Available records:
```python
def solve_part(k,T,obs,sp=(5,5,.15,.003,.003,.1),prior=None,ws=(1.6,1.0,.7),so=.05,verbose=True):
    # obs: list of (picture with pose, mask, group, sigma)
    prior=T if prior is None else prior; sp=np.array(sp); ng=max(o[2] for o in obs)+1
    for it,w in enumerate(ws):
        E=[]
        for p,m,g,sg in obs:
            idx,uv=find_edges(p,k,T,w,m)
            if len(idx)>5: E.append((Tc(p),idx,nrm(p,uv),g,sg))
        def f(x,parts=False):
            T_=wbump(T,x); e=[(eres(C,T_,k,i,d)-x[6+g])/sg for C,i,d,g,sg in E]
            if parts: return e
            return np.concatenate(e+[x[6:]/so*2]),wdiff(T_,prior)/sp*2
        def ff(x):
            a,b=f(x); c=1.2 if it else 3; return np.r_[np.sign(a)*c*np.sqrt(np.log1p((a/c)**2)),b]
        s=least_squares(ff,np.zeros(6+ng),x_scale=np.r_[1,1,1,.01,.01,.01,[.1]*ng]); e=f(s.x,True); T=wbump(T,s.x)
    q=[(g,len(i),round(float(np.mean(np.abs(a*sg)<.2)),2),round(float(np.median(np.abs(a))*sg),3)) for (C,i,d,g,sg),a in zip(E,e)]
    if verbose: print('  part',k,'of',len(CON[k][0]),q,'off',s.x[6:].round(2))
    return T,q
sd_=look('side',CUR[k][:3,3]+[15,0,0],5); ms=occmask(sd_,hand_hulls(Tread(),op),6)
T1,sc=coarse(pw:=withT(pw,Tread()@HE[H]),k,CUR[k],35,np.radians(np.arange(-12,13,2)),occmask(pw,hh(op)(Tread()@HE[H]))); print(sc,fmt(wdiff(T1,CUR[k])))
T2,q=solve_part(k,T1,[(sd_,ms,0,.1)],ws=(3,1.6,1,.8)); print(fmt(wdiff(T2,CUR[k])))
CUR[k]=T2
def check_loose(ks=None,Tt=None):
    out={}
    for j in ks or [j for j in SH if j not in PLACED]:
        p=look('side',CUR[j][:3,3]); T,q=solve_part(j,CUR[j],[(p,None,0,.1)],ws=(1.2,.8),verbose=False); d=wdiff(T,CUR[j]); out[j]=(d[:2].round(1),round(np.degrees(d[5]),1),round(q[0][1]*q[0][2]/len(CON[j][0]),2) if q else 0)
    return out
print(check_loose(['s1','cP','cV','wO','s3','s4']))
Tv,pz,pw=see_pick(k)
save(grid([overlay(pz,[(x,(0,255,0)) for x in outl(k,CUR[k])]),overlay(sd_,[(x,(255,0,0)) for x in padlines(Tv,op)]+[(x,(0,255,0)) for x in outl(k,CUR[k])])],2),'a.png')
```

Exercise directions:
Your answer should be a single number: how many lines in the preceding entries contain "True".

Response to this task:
2